As promised, more projects for the Guggenheim’s Contemplating the Void.
This time we feature Iwamoto Scott‘s proposal.
LIGHTCONE uses fiber-optic lines to turn the void into a light channel with different purposes:
Like Frank Lloyd Wright’s Guggenheim itself, LightCone forms a choreography of light, art and movement through space.
Informed by Wright’s spiral-conical geometries, LightCone combines three different arrays of suspended fiber-optic lines: 1) The central conical array transmits and transforms the light of the sky from the large overhead skylight. 2) The surrounding spiral array pulls in the changing light of the city outside from the spiraling skylights that follow the ramp.
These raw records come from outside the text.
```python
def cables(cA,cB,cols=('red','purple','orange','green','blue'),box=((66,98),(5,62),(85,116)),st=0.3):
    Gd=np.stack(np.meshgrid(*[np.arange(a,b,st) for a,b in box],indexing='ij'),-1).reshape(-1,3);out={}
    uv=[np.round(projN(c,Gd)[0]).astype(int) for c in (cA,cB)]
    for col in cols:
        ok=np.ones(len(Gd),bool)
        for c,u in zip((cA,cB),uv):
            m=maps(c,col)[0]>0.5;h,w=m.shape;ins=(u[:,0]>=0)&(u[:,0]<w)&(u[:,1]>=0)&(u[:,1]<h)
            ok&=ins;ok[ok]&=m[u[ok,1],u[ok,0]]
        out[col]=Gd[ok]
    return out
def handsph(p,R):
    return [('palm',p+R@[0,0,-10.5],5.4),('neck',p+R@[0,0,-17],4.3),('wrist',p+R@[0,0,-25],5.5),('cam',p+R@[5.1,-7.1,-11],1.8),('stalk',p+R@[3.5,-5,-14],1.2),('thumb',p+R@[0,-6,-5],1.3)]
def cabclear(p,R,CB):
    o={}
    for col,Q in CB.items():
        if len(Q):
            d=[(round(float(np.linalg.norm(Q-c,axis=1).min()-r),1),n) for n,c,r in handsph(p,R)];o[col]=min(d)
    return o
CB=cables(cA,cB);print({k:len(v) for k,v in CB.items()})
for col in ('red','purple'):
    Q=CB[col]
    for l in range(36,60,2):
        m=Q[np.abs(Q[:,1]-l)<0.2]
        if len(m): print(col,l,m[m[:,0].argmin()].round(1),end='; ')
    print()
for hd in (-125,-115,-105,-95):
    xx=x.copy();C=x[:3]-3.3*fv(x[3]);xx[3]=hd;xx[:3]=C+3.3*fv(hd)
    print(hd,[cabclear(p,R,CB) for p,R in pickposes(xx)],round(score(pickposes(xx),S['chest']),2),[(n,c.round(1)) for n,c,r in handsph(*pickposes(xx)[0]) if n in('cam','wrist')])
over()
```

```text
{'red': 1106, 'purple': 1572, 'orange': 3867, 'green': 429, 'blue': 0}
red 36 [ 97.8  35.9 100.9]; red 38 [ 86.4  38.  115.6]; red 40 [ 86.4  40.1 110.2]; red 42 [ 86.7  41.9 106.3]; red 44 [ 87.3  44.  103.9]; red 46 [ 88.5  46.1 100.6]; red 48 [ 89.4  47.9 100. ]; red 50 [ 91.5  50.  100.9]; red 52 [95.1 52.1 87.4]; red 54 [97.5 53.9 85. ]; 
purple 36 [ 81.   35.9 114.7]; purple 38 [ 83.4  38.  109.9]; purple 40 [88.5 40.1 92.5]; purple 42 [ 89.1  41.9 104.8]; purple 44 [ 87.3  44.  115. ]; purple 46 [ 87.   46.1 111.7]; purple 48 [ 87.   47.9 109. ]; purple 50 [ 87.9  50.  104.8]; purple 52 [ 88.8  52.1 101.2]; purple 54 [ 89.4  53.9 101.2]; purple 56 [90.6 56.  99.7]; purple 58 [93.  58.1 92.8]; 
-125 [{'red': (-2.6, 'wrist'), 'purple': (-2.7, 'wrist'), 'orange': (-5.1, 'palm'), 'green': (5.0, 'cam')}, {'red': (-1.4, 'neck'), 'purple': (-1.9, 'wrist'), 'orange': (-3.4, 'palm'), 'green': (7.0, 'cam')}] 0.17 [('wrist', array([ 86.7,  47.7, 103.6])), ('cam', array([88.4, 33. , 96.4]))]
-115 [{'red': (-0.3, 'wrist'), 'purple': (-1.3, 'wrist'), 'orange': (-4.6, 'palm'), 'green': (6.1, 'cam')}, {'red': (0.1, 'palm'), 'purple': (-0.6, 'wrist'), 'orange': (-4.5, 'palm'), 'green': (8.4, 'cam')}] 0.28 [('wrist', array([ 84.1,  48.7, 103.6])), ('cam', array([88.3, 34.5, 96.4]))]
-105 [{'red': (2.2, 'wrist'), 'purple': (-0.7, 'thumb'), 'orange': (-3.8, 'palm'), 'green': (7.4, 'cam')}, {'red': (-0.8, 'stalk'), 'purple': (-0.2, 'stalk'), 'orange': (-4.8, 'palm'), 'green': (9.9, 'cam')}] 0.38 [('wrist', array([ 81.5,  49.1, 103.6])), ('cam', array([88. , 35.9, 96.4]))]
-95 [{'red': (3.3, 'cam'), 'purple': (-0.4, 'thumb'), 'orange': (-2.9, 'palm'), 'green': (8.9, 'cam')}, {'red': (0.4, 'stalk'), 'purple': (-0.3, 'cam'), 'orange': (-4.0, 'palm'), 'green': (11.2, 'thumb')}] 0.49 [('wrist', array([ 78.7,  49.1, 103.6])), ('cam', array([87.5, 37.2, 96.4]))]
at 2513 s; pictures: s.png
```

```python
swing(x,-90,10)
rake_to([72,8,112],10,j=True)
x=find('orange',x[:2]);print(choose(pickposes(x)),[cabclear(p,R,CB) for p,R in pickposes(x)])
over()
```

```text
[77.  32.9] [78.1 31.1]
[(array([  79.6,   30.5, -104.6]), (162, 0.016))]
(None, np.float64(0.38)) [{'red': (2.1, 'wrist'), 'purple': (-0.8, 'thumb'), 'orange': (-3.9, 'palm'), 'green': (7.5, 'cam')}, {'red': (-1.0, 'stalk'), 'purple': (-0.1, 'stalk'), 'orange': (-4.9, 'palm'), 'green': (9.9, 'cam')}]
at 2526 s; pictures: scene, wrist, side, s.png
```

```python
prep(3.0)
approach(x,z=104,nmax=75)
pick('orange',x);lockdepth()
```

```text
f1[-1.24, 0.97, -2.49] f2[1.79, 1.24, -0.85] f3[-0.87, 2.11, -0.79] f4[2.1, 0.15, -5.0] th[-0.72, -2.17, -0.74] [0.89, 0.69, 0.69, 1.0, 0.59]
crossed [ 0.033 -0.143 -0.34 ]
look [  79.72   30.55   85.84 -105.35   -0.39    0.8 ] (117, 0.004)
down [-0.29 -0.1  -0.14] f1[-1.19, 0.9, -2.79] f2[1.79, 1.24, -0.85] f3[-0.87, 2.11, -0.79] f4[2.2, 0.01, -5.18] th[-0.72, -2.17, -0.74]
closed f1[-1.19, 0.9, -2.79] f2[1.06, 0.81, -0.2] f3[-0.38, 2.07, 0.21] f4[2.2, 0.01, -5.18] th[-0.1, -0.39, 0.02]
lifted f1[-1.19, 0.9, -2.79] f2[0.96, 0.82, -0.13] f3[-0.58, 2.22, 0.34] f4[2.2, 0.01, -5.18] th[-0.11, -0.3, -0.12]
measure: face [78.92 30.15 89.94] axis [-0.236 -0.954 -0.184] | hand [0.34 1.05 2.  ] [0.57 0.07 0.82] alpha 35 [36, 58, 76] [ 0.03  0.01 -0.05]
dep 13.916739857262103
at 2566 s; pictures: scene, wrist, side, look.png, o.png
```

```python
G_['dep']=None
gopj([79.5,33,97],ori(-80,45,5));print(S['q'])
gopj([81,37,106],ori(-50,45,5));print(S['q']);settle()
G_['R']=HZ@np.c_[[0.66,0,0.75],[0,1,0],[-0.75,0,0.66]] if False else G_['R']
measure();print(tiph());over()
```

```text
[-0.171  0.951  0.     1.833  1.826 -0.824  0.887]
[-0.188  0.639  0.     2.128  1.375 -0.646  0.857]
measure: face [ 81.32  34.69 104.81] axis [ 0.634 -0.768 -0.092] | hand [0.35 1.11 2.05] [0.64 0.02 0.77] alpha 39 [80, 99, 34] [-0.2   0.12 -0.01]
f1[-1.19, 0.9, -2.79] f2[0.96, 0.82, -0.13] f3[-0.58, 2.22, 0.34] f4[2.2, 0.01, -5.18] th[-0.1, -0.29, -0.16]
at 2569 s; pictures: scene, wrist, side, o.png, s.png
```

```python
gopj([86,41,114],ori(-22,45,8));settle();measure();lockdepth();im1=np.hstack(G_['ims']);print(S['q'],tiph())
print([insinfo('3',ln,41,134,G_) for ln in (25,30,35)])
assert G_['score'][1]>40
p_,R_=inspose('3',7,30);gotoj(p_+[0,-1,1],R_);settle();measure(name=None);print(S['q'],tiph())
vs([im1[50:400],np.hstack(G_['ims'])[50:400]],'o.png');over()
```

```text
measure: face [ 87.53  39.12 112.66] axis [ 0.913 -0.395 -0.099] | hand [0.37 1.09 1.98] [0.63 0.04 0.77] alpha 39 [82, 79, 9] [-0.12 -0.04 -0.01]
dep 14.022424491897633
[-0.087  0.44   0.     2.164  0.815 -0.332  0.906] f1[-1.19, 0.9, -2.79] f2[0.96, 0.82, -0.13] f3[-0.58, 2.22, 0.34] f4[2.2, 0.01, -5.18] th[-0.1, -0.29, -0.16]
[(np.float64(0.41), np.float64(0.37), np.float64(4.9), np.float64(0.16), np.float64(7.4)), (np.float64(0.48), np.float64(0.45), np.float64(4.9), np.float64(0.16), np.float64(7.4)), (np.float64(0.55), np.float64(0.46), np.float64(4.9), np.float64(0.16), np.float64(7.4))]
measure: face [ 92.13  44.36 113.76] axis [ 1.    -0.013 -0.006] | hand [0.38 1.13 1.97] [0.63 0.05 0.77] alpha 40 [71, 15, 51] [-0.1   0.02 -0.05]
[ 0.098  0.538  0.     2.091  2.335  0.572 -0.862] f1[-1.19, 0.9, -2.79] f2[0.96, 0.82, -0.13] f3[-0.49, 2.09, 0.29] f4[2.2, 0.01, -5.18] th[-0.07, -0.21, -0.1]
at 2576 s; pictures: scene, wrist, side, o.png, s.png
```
At night these two arrays switch over to artificial light powered by batteries, solar-charged from transparent photovoltaic film applied to the skylight glass. 3) The peripheral array’s mediated light projects images from the NY Guggenheim’s collection. Fed from a digital database, these images can be arranged in a variety of ways: by default they are organized chronologically along the building’s five ramped galleries into five decades. Within each structural bay between the supporting piers, the viewer can use an interactive device to reorganize a sampling of the collection by artist, by genre, by size, by color, etc.
LightCone ultimately attempts to further Wright’s interests in exploring the plasticity of structure, the continuity of space, and “bringing the circle into the third and fourth dimension”, while integrating five decades of content from the Guggenheim’s collection into the building’s spatial experience.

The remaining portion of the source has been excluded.